There are a few reasons why your attorney would hire experts to establish liability, even if your injury is evident. Personal injury cases are never about what’s obvious, in fact, no legal cases are ever obvious. Even if they are, the defense’s attorney will try to tear holes through that, and they likely will be able to, even though you are telling the truth.
What Can You Prove?
Everything in the legal field revolves around what you can prove, including what you can prove to be correct or incorrect about the defense’s arguments. In personal injury cases, it’s crucial that you can prove negligence because that is what makes the other party liable, or responsible in the eyes of the court. Negligence is when someone fails to take reasonable care, and it results in the injury of someone else. The court cannot simply take someone’s word for what it is. They want to see evidence, pictures of injuries, medical reports, and to understand how it happened piece by piece. Because they were not there when the injury occurred, your lawyer will paint a picture of what happened that day, what the accident was, and how it directly resulted in your injury. That is proving negligence.
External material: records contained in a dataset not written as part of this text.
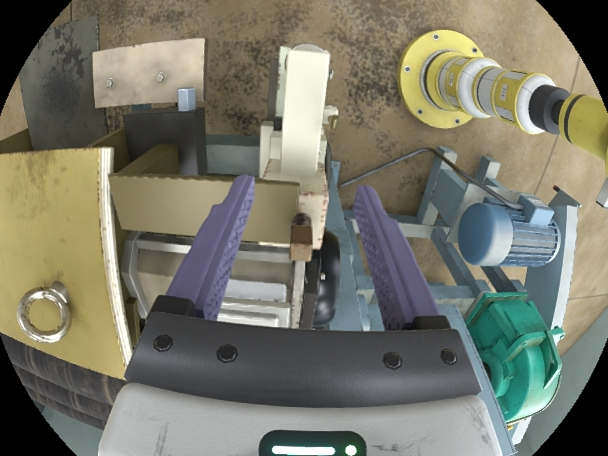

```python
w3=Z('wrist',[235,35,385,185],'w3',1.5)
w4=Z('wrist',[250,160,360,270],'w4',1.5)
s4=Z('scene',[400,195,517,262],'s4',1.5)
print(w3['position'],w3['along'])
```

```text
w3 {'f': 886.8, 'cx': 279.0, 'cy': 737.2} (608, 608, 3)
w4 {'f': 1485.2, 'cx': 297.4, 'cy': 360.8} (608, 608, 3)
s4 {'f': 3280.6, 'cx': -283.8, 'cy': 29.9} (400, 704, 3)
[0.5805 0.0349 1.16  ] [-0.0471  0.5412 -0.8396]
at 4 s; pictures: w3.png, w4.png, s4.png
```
Using a car accident as an example, your lawyer will send their investigator out to the accident scene to see what information they can get there. An expert in this would know to take pictures of the topography, road conditions, pictures of the damage to the car, any road signs nearby, or any marks left on the road. They will even make a note of any security cameras in the area so that your lawyer can begin the process of obtaining the tapes for evidence. If you aren’t at fault, all of these are critical to a personal injury case. The lawyer will turn to the police to retain their report from when they arrived on the scene, which includes witness interviews, anything that the defense may have stated at the site, and even what their conclusion is about the accident. Police officers are also an expert in their field, and they can give vital information to help piece together what happened. The first few experts your lawyer obtains will be all about proving negligence.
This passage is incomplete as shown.